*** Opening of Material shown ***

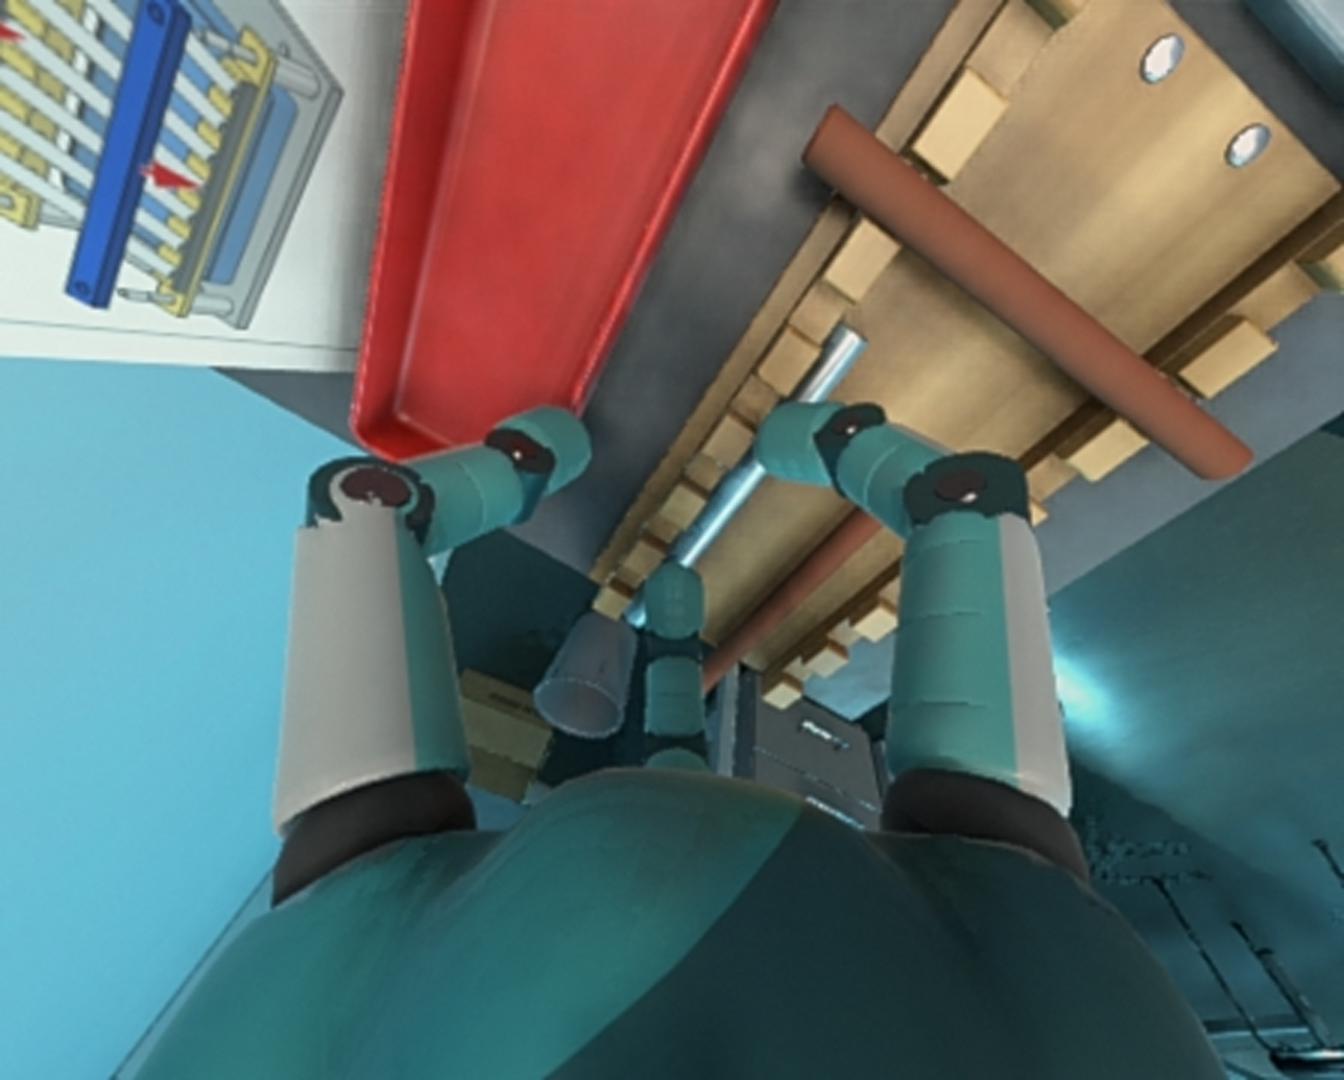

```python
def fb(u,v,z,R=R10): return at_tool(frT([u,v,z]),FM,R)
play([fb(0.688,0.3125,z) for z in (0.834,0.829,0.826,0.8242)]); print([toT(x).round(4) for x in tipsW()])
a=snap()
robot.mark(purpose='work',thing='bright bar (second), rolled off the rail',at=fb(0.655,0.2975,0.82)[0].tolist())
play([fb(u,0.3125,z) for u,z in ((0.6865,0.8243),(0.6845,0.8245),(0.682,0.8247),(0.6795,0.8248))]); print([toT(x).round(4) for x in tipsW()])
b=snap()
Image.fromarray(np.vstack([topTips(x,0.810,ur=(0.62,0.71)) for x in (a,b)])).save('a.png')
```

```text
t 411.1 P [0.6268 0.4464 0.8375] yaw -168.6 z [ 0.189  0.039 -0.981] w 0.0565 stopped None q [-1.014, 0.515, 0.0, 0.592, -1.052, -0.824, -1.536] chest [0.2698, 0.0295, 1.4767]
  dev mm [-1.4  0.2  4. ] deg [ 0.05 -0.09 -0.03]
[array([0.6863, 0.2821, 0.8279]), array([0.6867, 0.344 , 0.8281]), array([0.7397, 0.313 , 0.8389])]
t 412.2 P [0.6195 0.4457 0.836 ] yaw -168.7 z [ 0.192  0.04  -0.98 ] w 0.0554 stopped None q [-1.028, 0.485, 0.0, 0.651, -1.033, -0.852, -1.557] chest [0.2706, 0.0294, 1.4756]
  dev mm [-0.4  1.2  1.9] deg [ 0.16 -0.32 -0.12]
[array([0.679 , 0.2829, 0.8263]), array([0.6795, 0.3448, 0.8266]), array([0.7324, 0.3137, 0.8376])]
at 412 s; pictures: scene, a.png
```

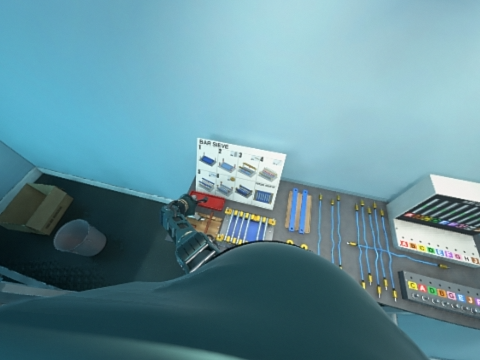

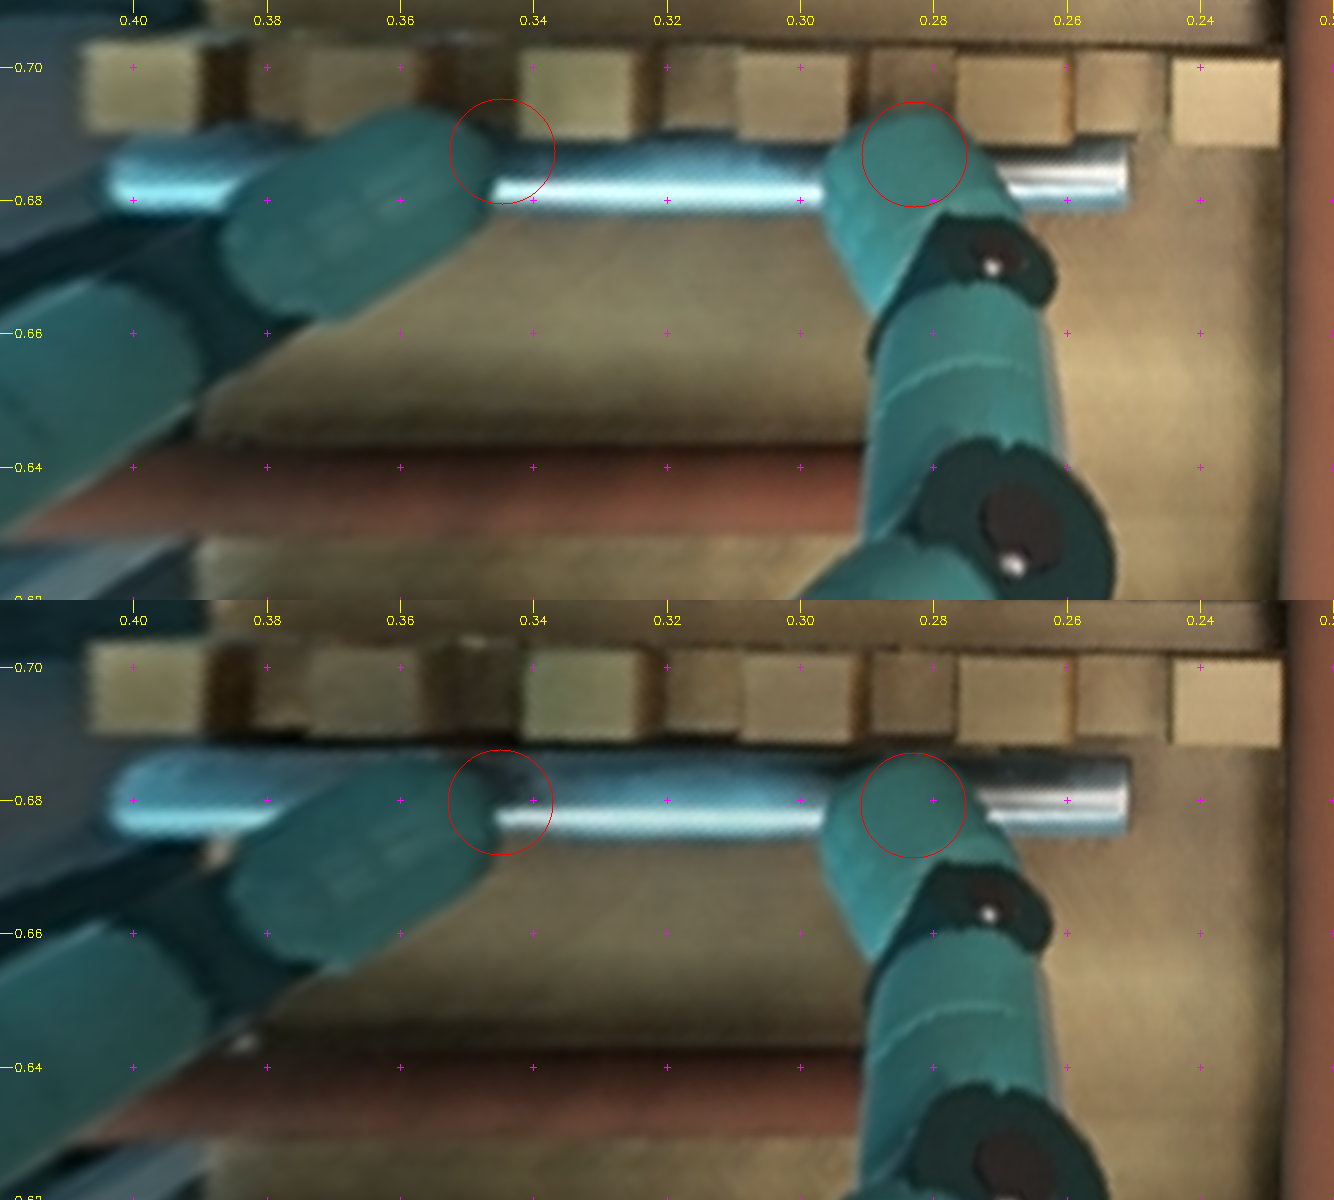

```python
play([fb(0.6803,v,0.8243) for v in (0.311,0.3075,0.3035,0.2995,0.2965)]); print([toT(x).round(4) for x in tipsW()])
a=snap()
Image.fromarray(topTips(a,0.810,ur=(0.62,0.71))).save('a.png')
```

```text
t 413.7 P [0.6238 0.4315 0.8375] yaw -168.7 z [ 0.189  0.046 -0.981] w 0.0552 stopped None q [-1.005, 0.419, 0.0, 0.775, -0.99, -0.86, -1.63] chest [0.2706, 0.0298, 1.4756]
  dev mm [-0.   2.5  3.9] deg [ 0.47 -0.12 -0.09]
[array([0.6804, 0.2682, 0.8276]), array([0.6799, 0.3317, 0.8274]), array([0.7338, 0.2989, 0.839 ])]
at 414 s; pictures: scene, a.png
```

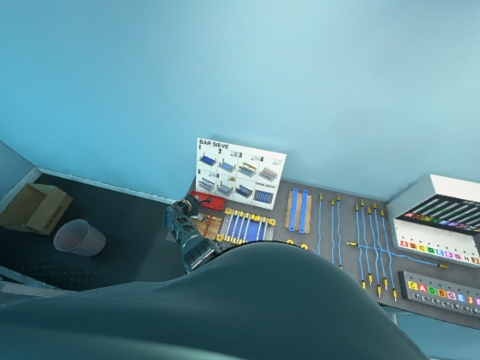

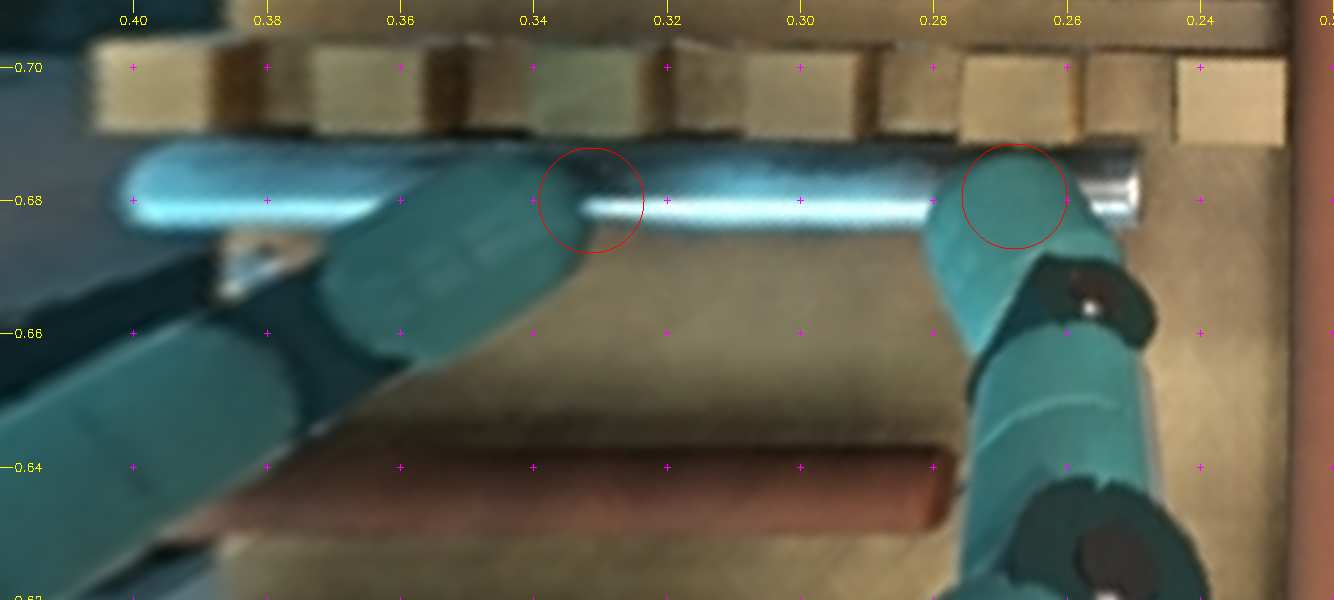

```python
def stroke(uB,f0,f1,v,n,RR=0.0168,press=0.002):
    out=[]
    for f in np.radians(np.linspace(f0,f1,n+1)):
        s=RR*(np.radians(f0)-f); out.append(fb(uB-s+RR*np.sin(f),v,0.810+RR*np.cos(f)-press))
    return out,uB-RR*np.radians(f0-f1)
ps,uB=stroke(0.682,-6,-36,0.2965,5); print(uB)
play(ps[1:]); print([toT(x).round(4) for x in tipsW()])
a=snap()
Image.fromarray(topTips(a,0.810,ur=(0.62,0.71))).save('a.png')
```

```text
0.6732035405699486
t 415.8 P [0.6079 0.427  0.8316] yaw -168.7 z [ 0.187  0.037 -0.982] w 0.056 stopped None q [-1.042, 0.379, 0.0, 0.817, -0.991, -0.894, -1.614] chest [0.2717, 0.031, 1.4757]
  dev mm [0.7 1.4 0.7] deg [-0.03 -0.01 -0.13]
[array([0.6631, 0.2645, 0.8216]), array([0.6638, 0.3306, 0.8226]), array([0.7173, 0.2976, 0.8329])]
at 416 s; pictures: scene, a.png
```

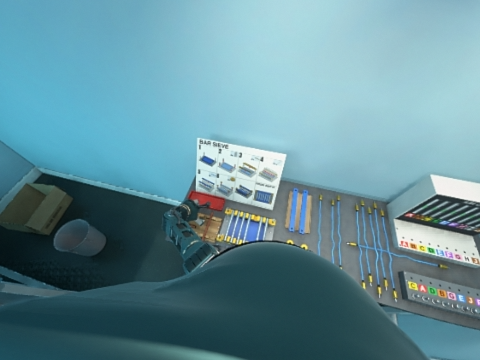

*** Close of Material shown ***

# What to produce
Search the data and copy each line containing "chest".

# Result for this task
t 411.1 P [0.6268 0.4464 0.8375] yaw -168.6 z [ 0.189  0.039 -0.981] w 0.0565 stopped None q [-1.014, 0.515, 0.0, 0.592, -1.052, -0.824, -1.536] chest [0.2698, 0.0295, 1.4767]
t 412.2 P [0.6195 0.4457 0.836 ] yaw -168.7 z [ 0.192  0.04  -0.98 ] w 0.0554 stopped None q [-1.028, 0.485, 0.0, 0.651, -1.033, -0.852, -1.557] chest [0.2706, 0.0294, 1.4756]
t 413.7 P [0.6238 0.4315 0.8375] yaw -168.7 z [ 0.189  0.046 -0.981] w 0.0552 stopped None q [-1.005, 0.419, 0.0, 0.775, -0.99, -0.86, -1.63] chest [0.2706, 0.0298, 1.4756]
t 415.8 P [0.6079 0.427  0.8316] yaw -168.7 z [ 0.187  0.037 -0.982] w 0.056 stopped None q [-1.042, 0.379, 0.0, 0.817, -0.991, -0.894, -1.614] chest [0.2717, 0.031, 1.4757]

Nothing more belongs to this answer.